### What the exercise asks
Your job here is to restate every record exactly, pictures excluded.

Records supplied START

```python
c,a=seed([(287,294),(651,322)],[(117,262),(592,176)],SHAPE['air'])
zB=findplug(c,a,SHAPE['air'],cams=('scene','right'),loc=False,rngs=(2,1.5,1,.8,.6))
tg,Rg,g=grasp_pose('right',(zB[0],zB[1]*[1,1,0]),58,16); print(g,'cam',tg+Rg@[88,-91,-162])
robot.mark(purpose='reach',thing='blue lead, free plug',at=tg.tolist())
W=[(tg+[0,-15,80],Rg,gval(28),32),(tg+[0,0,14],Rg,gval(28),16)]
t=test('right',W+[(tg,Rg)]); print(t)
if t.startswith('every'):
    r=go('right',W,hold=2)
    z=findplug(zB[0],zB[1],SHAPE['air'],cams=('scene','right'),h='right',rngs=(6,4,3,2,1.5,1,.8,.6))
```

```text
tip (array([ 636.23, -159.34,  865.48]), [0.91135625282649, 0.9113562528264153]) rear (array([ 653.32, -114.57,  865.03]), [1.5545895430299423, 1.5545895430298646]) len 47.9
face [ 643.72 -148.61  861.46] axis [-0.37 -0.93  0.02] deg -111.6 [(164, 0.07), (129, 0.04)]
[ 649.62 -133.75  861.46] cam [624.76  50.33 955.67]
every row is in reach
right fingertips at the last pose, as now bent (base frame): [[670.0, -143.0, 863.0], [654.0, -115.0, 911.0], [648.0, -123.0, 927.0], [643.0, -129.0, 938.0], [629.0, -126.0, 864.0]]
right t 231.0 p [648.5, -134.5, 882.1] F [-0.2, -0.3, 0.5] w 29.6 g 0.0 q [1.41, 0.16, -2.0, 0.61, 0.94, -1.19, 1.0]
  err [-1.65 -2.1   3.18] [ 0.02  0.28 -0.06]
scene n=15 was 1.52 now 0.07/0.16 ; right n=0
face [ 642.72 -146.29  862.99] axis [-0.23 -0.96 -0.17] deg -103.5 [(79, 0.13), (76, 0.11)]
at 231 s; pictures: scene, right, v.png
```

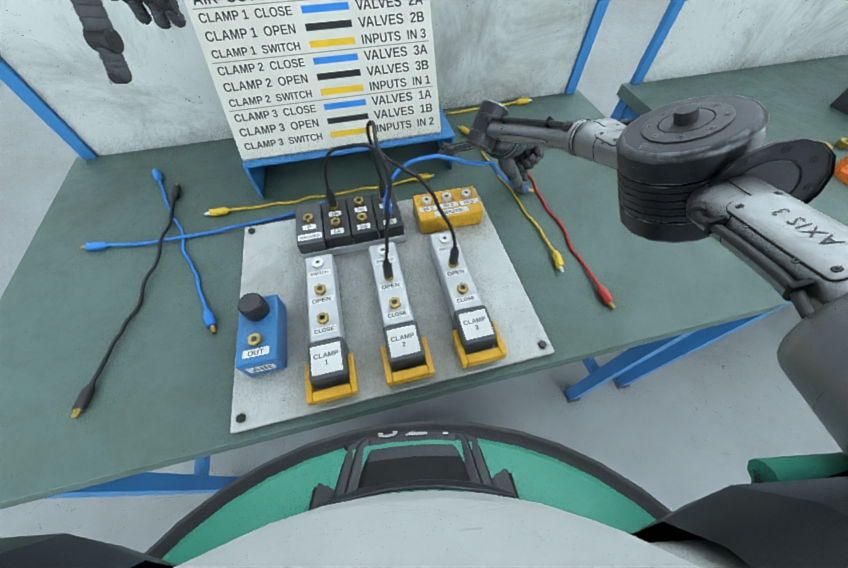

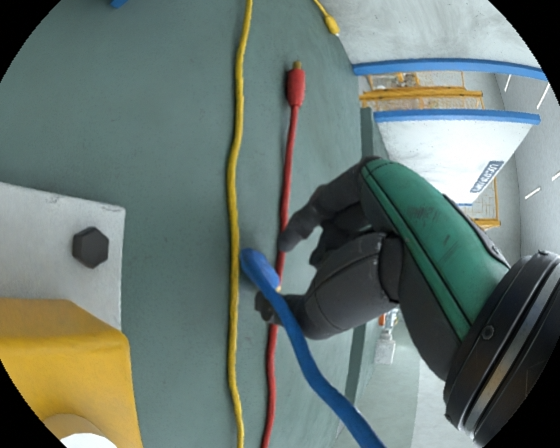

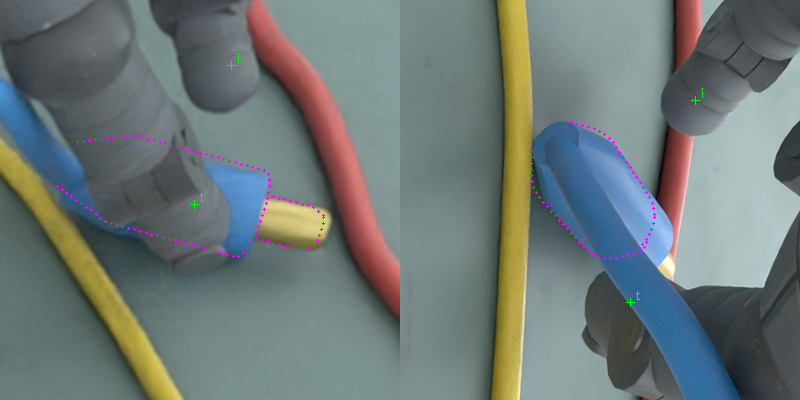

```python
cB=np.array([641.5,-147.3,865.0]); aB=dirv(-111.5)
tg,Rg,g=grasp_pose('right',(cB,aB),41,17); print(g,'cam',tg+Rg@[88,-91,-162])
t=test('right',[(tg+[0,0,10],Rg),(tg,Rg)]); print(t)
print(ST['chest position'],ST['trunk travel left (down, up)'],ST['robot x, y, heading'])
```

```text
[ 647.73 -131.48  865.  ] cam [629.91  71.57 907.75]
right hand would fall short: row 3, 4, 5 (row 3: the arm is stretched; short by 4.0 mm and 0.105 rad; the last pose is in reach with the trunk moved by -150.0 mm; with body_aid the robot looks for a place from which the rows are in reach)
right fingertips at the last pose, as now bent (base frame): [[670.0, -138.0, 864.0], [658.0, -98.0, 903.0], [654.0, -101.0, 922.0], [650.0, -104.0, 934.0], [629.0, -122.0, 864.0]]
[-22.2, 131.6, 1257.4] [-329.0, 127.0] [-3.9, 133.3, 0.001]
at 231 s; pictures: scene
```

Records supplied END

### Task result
```python
c,a=seed([(287,294),(651,322)],[(117,262),(592,176)],SHAPE['air'])
zB=findplug(c,a,SHAPE['air'],cams=('scene','right'),loc=False,rngs=(2,1.5,1,.8,.6))
tg,Rg,g=grasp_pose('right',(zB[0],zB[1]*[1,1,0]),58,16); print(g,'cam',tg+Rg@[88,-91,-162])
robot.mark(purpose='reach',thing='blue lead, free plug',at=tg.tolist())
W=[(tg+[0,-15,80],Rg,gval(28),32),(tg+[0,0,14],Rg,gval(28),16)]
t=test('right',W+[(tg,Rg)]); print(t)
if t.startswith('every'):
    r=go('right',W,hold=2)
    z=findplug(zB[0],zB[1],SHAPE['air'],cams=('scene','right'),h='right',rngs=(6,4,3,2,1.5,1,.8,.6))
```

```text
tip (array([ 636.23, -159.34,  865.48]), [0.91135625282649, 0.9113562528264153]) rear (array([ 653.32, -114.57,  865.03]), [1.5545895430299423, 1.5545895430298646]) len 47.9
face [ 643.72 -148.61  861.46] axis [-0.37 -0.93  0.02] deg -111.6 [(164, 0.07), (129, 0.04)]
[ 649.62 -133.75  861.46] cam [624.76  50.33 955.67]
every row is in reach
right fingertips at the last pose, as now bent (base frame): [[670.0, -143.0, 863.0], [654.0, -115.0, 911.0], [648.0, -123.0, 927.0], [643.0, -129.0, 938.0], [629.0, -126.0, 864.0]]
right t 231.0 p [648.5, -134.5, 882.1] F [-0.2, -0.3, 0.5] w 29.6 g 0.0 q [1.41, 0.16, -2.0, 0.61, 0.94, -1.19, 1.0]
  err [-1.65 -2.1   3.18] [ 0.02  0.28 -0.06]
scene n=15 was 1.52 now 0.07/0.16 ; right n=0
face [ 642.72 -146.29  862.99] axis [-0.23 -0.96 -0.17] deg -103.5 [(79, 0.13), (76, 0.11)]
at 231 s; pictures: scene, right, v.png
```




```python
cB=np.array([641.5,-147.3,865.0]); aB=dirv(-111.5)
tg,Rg,g=grasp_pose('right',(cB,aB),41,17); print(g,'cam',tg+Rg@[88,-91,-162])
t=test('right',[(tg+[0,0,10],Rg),(tg,Rg)]); print(t)
print(ST['chest position'],ST['trunk travel left (down, up)'],ST['robot x, y, heading'])
```

```text
[ 647.73 -131.48  865.  ] cam [629.91  71.57 907.75]
right hand would fall short: row 3, 4, 5 (row 3: the arm is stretched; short by 4.0 mm and 0.105 rad; the last pose is in reach with the trunk moved by -150.0 mm; with body_aid the robot looks for a place from which the rows are in reach)
right fingertips at the last pose, as now bent (base frame): [[670.0, -138.0, 864.0], [658.0, -98.0, 903.0], [654.0, -101.0, 922.0], [650.0, -104.0, 934.0], [629.0, -122.0, 864.0]]
[-22.2, 131.6, 1257.4] [-329.0, 127.0] [-3.9, 133.3, 0.001]
at 231 s; pictures: scene
```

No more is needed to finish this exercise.